TOKYO -- Nissan Motor slashed 80 billion yen ($735 million) from its forecast for annual operating profit as last year's inspection scandal and sales incentives in the U.S. weigh heavily on earnings.
Group operating profit for the year ending in March is expected to sink 24% to 565 billion yen, the Japanese automaker said Thursday, making its second downgrade this fiscal year.
The company expects global sales volume to rise 3% to 5.78 million vehicles, 50,000 less than previously forecast. Nissan lowered its target for Japan, the heart of the scandal involving unauthorized employees conducting final inspections, as well as for North America and Europe.
The automaker attributes 30 billion yen of the downgrade to production and export delays tied to the scandal.
"We aim to normalize operations by the end of March," said Joji Tagawa, corporate vice president.
Nissan will take a 40 billion yen charge tied to reducing inventory in its main U.S. market and elsewhere. The automaker has stoked demand with aggressive sales incentives such as price discounts.
The automaker rode the U.S. recovery from the financial crisis, focusing on expanding its share of sales in the country. Nissan's U.S. sales rose 2% to 1.59 million cars in 2017 while overall demand in the country fell 2%. But the company's incentives averaged over $4,000 per car last year, far higher than the industry average in the upper-$3,600 range. Nissan now faces the consequences of pursuing short-term gains and overly ambitious sales growth.
The Japanese automaker had shown signs of charting a different course amid deteriorating profitability.
"We want to look at U.S. sales volume cautiously rather than overreach," Hiroto Saikawa, president and CEO, said at the company's first-half earnings announcement in November.
"We will concentrate on sales quality rather than quantity over the next two years," he elaborated at a news conference Thursday. The company plans to reduce fleet sales to rental car companies and other bulk buyers.
Yet Nissan lifted its net profit forecast by 170 billion yen, predicting a 6% increase to a record 705 billion yen. Accounting adjustments from the lower U.S. corporate tax rate are seen providing a 207.6 billion yen boost.

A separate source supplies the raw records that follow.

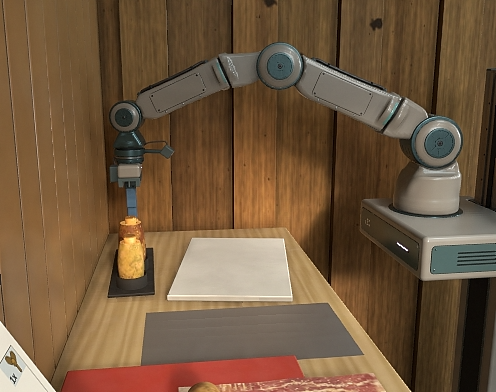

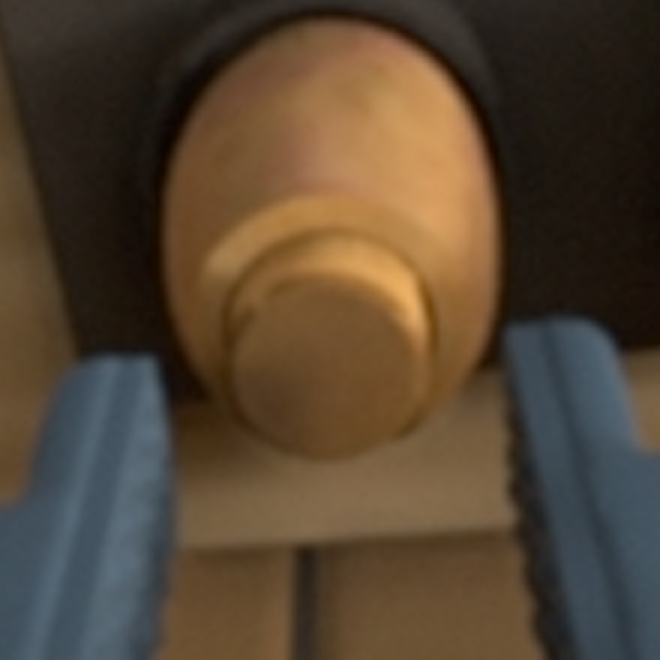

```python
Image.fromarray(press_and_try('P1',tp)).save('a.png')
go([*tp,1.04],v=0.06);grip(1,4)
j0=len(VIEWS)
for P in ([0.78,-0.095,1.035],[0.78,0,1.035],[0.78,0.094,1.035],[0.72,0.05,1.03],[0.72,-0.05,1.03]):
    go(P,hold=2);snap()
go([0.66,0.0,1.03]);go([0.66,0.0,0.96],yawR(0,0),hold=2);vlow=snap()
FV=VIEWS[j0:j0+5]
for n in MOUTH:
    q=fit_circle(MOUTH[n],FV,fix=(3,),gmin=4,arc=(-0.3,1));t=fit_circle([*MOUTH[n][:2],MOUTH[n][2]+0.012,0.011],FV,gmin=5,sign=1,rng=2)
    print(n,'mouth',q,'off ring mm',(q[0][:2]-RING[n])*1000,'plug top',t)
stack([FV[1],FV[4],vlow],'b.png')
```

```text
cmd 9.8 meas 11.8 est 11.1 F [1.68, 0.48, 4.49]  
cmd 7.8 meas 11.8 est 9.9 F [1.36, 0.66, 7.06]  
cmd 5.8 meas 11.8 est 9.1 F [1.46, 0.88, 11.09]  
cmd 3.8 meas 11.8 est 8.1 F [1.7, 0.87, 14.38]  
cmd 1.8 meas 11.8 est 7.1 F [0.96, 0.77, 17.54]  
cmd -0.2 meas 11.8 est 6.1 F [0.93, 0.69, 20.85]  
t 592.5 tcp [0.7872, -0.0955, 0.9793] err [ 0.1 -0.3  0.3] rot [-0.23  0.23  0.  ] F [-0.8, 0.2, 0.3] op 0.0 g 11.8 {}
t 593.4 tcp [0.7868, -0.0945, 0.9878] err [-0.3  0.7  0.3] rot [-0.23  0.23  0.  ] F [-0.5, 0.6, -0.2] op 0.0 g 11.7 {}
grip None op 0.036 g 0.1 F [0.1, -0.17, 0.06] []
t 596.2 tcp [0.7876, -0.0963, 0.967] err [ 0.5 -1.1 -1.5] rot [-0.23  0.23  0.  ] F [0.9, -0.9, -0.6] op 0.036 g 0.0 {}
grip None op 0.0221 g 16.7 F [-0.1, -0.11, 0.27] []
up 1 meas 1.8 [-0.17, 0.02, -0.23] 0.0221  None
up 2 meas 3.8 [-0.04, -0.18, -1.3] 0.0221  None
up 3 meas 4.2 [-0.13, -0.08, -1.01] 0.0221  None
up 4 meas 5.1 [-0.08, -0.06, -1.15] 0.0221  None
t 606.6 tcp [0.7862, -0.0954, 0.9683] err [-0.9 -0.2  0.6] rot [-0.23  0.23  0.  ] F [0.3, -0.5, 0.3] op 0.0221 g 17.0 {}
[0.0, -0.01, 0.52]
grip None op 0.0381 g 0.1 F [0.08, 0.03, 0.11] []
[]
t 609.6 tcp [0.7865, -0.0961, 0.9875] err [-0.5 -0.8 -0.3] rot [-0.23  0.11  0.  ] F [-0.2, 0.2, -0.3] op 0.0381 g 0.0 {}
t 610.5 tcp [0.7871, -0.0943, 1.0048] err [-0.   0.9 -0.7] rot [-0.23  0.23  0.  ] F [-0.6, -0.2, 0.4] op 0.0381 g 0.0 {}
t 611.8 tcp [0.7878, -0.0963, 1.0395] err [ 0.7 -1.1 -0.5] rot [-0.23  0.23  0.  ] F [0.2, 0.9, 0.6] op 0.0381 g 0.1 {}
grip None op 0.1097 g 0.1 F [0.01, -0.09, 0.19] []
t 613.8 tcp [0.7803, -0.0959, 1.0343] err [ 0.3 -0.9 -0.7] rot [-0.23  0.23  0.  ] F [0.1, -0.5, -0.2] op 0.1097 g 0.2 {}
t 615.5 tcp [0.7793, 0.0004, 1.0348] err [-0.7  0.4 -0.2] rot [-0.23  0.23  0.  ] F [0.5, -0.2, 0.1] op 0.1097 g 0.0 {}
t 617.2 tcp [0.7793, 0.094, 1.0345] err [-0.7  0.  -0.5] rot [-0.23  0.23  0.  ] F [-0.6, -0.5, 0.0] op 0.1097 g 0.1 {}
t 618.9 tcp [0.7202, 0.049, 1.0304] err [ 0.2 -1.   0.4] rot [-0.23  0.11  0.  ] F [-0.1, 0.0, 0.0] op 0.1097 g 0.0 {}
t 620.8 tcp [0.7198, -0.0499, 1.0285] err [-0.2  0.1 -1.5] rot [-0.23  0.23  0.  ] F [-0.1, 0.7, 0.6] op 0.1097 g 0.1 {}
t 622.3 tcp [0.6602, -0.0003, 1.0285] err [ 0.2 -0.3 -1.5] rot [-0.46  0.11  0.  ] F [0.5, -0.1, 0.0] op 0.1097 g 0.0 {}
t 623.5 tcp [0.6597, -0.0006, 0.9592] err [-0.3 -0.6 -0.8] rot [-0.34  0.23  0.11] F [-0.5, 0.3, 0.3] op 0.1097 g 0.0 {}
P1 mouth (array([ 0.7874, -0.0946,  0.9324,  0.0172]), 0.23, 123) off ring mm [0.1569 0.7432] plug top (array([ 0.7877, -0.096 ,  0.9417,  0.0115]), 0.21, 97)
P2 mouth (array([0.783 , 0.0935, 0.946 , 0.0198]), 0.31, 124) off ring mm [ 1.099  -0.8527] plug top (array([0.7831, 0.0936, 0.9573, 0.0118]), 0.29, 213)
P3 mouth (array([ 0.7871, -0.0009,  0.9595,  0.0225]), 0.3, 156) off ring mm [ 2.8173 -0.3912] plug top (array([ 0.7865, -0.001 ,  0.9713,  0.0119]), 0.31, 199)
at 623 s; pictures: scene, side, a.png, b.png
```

Nissan's subsidiary for U.S. sales and financing includes on its balance sheet deferred liabilities for future tax payments. The reduction in the American corporate tax rate to 21% will shrink those future liabilities, raising Nissan's current profit.
Nissan's sales for the nine months through December rose 3% to 8.52 trillion yen, while net profit jumped 40% to 578.1 billion yen.